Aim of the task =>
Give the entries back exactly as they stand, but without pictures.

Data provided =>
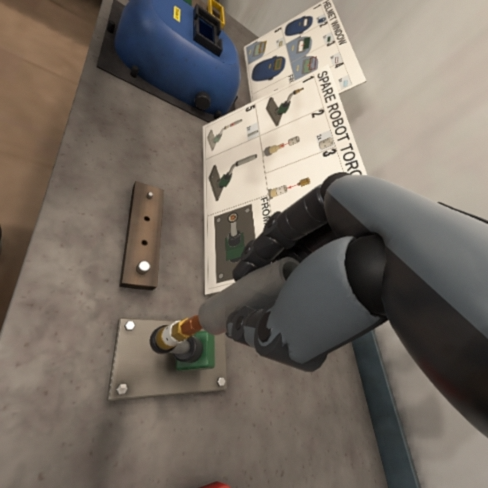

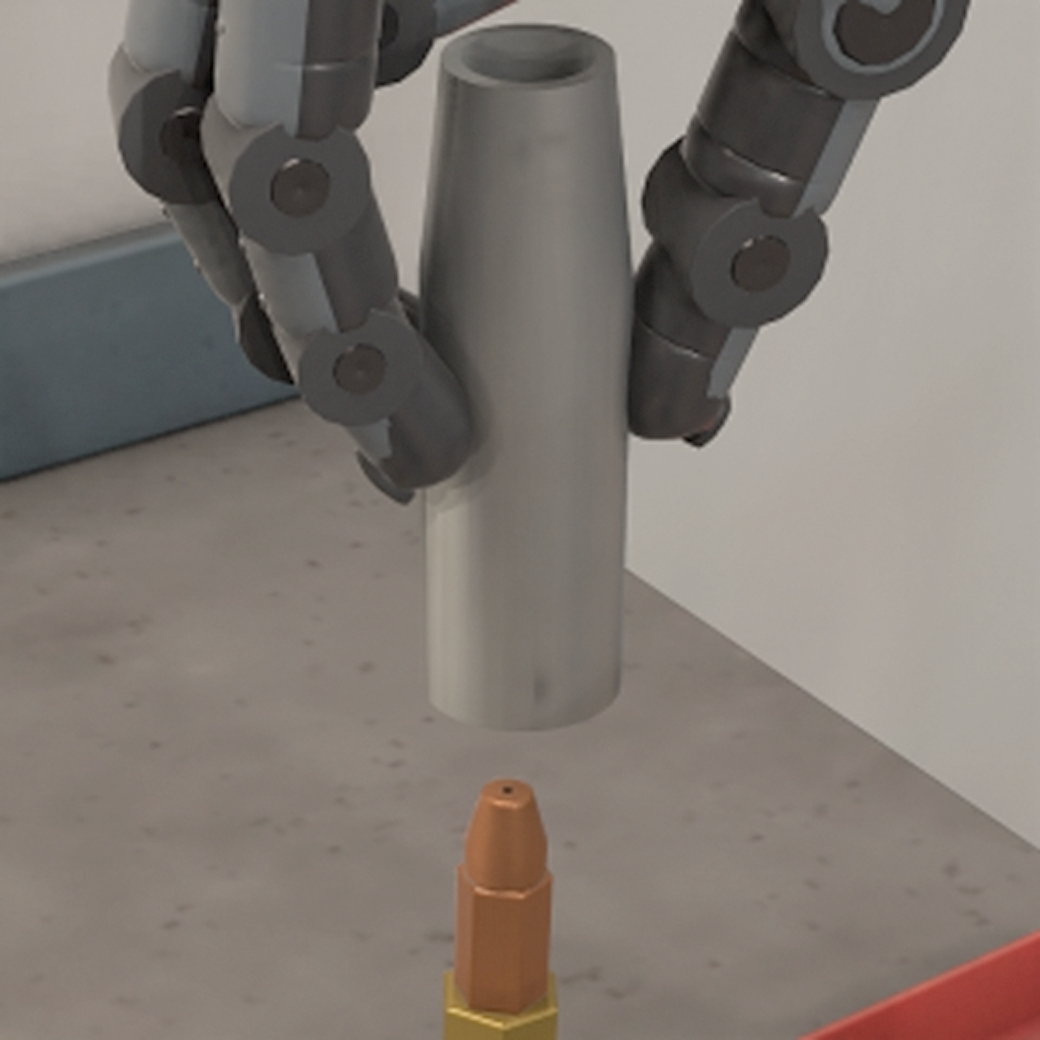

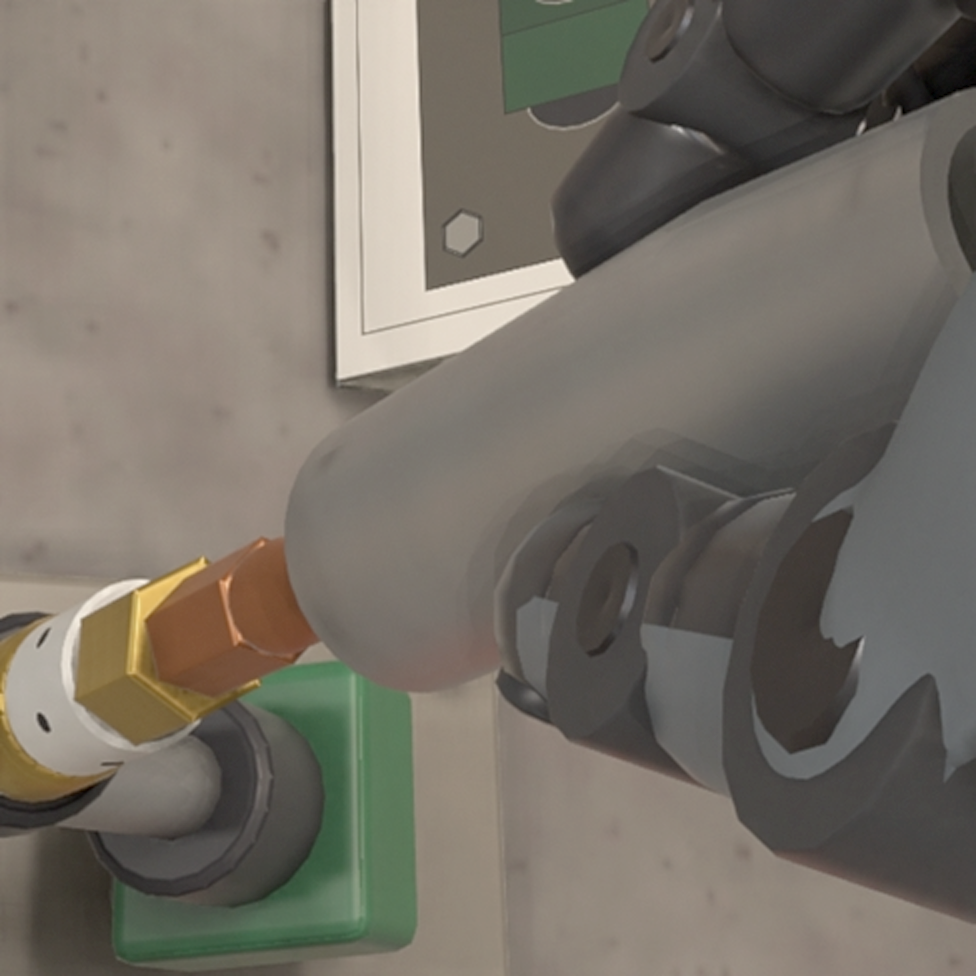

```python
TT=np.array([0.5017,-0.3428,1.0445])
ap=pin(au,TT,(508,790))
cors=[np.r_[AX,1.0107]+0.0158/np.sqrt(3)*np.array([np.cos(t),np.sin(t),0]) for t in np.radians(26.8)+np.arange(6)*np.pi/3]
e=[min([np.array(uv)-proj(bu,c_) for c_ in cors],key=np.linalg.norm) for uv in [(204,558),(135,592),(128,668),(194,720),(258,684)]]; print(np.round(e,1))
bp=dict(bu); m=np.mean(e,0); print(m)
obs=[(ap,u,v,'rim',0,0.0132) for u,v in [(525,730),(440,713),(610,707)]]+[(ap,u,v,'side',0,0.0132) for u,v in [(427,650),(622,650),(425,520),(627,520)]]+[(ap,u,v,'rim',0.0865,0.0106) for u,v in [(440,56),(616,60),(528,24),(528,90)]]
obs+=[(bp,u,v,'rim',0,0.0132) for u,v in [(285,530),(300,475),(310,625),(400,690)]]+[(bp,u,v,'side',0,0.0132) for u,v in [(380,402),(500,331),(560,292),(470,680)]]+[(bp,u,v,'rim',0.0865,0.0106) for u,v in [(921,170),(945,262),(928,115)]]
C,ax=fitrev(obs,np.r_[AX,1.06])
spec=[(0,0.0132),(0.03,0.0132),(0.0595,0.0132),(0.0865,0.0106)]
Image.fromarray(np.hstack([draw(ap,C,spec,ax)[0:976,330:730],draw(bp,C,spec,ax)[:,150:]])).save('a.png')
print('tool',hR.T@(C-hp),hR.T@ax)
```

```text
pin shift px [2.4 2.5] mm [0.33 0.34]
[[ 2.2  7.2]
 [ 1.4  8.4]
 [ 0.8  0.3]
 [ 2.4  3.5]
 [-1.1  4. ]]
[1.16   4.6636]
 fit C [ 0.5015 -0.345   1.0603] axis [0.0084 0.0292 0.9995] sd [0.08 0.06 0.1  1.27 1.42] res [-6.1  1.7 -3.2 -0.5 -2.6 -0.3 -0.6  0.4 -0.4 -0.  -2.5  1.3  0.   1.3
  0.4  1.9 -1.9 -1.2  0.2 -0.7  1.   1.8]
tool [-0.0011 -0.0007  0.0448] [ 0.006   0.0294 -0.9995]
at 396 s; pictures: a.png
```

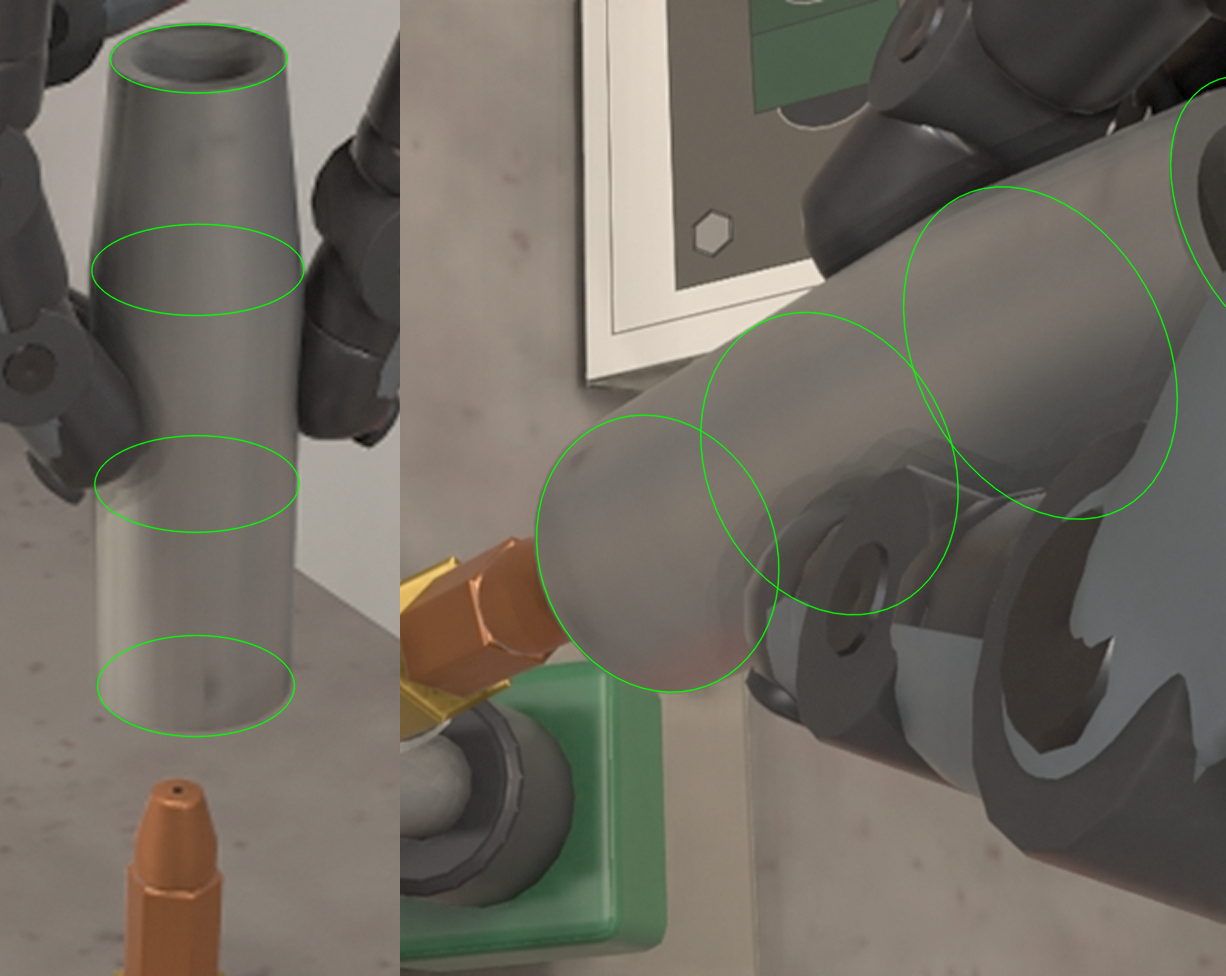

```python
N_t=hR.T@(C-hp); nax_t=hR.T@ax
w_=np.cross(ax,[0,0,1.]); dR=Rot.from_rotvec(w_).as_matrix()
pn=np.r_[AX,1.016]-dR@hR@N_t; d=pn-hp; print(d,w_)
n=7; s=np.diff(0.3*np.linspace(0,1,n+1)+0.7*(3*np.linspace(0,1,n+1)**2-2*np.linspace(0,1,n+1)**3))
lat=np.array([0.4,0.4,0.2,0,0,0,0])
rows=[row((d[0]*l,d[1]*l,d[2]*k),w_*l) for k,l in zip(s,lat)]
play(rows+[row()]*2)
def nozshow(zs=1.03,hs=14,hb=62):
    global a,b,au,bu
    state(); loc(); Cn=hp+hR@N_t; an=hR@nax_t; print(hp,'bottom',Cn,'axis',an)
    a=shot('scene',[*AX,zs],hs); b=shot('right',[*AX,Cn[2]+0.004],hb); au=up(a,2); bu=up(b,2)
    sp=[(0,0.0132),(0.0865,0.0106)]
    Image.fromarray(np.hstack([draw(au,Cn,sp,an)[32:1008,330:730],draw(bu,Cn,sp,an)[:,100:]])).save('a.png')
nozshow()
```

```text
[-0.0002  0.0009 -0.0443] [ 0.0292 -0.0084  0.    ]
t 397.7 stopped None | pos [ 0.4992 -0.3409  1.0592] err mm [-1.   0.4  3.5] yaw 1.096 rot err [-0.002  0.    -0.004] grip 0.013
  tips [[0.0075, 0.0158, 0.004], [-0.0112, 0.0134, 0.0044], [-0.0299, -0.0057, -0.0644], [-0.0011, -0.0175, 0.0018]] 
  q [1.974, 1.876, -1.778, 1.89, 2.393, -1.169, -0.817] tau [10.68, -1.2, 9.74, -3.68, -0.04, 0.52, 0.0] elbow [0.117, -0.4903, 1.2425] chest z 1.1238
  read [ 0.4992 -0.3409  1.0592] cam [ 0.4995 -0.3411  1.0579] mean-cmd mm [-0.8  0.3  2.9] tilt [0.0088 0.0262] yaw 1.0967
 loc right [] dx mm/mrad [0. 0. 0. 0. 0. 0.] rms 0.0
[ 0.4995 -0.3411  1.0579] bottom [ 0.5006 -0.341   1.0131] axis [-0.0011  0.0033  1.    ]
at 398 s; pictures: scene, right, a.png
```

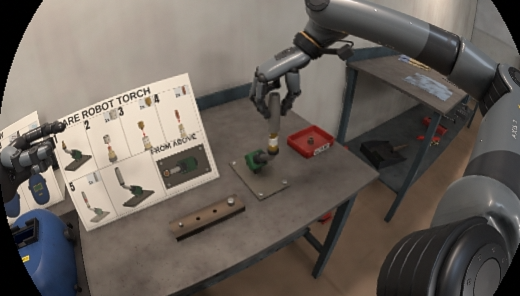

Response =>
```python
TT=np.array([0.5017,-0.3428,1.0445])
ap=pin(au,TT,(508,790))
cors=[np.r_[AX,1.0107]+0.0158/np.sqrt(3)*np.array([np.cos(t),np.sin(t),0]) for t in np.radians(26.8)+np.arange(6)*np.pi/3]
e=[min([np.array(uv)-proj(bu,c_) for c_ in cors],key=np.linalg.norm) for uv in [(204,558),(135,592),(128,668),(194,720),(258,684)]]; print(np.round(e,1))
bp=dict(bu); m=np.mean(e,0); print(m)
obs=[(ap,u,v,'rim',0,0.0132) for u,v in [(525,730),(440,713),(610,707)]]+[(ap,u,v,'side',0,0.0132) for u,v in [(427,650),(622,650),(425,520),(627,520)]]+[(ap,u,v,'rim',0.0865,0.0106) for u,v in [(440,56),(616,60),(528,24),(528,90)]]
obs+=[(bp,u,v,'rim',0,0.0132) for u,v in [(285,530),(300,475),(310,625),(400,690)]]+[(bp,u,v,'side',0,0.0132) for u,v in [(380,402),(500,331),(560,292),(470,680)]]+[(bp,u,v,'rim',0.0865,0.0106) for u,v in [(921,170),(945,262),(928,115)]]
C,ax=fitrev(obs,np.r_[AX,1.06])
spec=[(0,0.0132),(0.03,0.0132),(0.0595,0.0132),(0.0865,0.0106)]
Image.fromarray(np.hstack([draw(ap,C,spec,ax)[0:976,330:730],draw(bp,C,spec,ax)[:,150:]])).save('a.png')
print('tool',hR.T@(C-hp),hR.T@ax)
```

```text
pin shift px [2.4 2.5] mm [0.33 0.34]
[[ 2.2  7.2]
 [ 1.4  8.4]
 [ 0.8  0.3]
 [ 2.4  3.5]
 [-1.1  4. ]]
[1.16   4.6636]
 fit C [ 0.5015 -0.345   1.0603] axis [0.0084 0.0292 0.9995] sd [0.08 0.06 0.1  1.27 1.42] res [-6.1  1.7 -3.2 -0.5 -2.6 -0.3 -0.6  0.4 -0.4 -0.  -2.5  1.3  0.   1.3
  0.4  1.9 -1.9 -1.2  0.2 -0.7  1.   1.8]
tool [-0.0011 -0.0007  0.0448] [ 0.006   0.0294 -0.9995]
at 396 s; pictures: a.png
```


```python
N_t=hR.T@(C-hp); nax_t=hR.T@ax
w_=np.cross(ax,[0,0,1.]); dR=Rot.from_rotvec(w_).as_matrix()
pn=np.r_[AX,1.016]-dR@hR@N_t; d=pn-hp; print(d,w_)
n=7; s=np.diff(0.3*np.linspace(0,1,n+1)+0.7*(3*np.linspace(0,1,n+1)**2-2*np.linspace(0,1,n+1)**3))
lat=np.array([0.4,0.4,0.2,0,0,0,0])
rows=[row((d[0]*l,d[1]*l,d[2]*k),w_*l) for k,l in zip(s,lat)]
play(rows+[row()]*2)
def nozshow(zs=1.03,hs=14,hb=62):
    global a,b,au,bu
    state(); loc(); Cn=hp+hR@N_t; an=hR@nax_t; print(hp,'bottom',Cn,'axis',an)
    a=shot('scene',[*AX,zs],hs); b=shot('right',[*AX,Cn[2]+0.004],hb); au=up(a,2); bu=up(b,2)
    sp=[(0,0.0132),(0.0865,0.0106)]
    Image.fromarray(np.hstack([draw(au,Cn,sp,an)[32:1008,330:730],draw(bu,Cn,sp,an)[:,100:]])).save('a.png')
nozshow()
```

```text
[-0.0002  0.0009 -0.0443] [ 0.0292 -0.0084  0.    ]
t 397.7 stopped None | pos [ 0.4992 -0.3409  1.0592] err mm [-1.   0.4  3.5] yaw 1.096 rot err [-0.002  0.    -0.004] grip 0.013
  tips [[0.0075, 0.0158, 0.004], [-0.0112, 0.0134, 0.0044], [-0.0299, -0.0057, -0.0644], [-0.0011, -0.0175, 0.0018]] 
  q [1.974, 1.876, -1.778, 1.89, 2.393, -1.169, -0.817] tau [10.68, -1.2, 9.74, -3.68, -0.04, 0.52, 0.0] elbow [0.117, -0.4903, 1.2425] chest z 1.1238
  read [ 0.4992 -0.3409  1.0592] cam [ 0.4995 -0.3411  1.0579] mean-cmd mm [-0.8  0.3  2.9] tilt [0.0088 0.0262] yaw 1.0967
 loc right [] dx mm/mrad [0. 0. 0. 0. 0. 0.] rms 0.0
[ 0.4995 -0.3411  1.0579] bottom [ 0.5006 -0.341   1.0131] axis [-0.0011  0.0033  1.    ]
at 398 s; pictures: scene, right, a.png
```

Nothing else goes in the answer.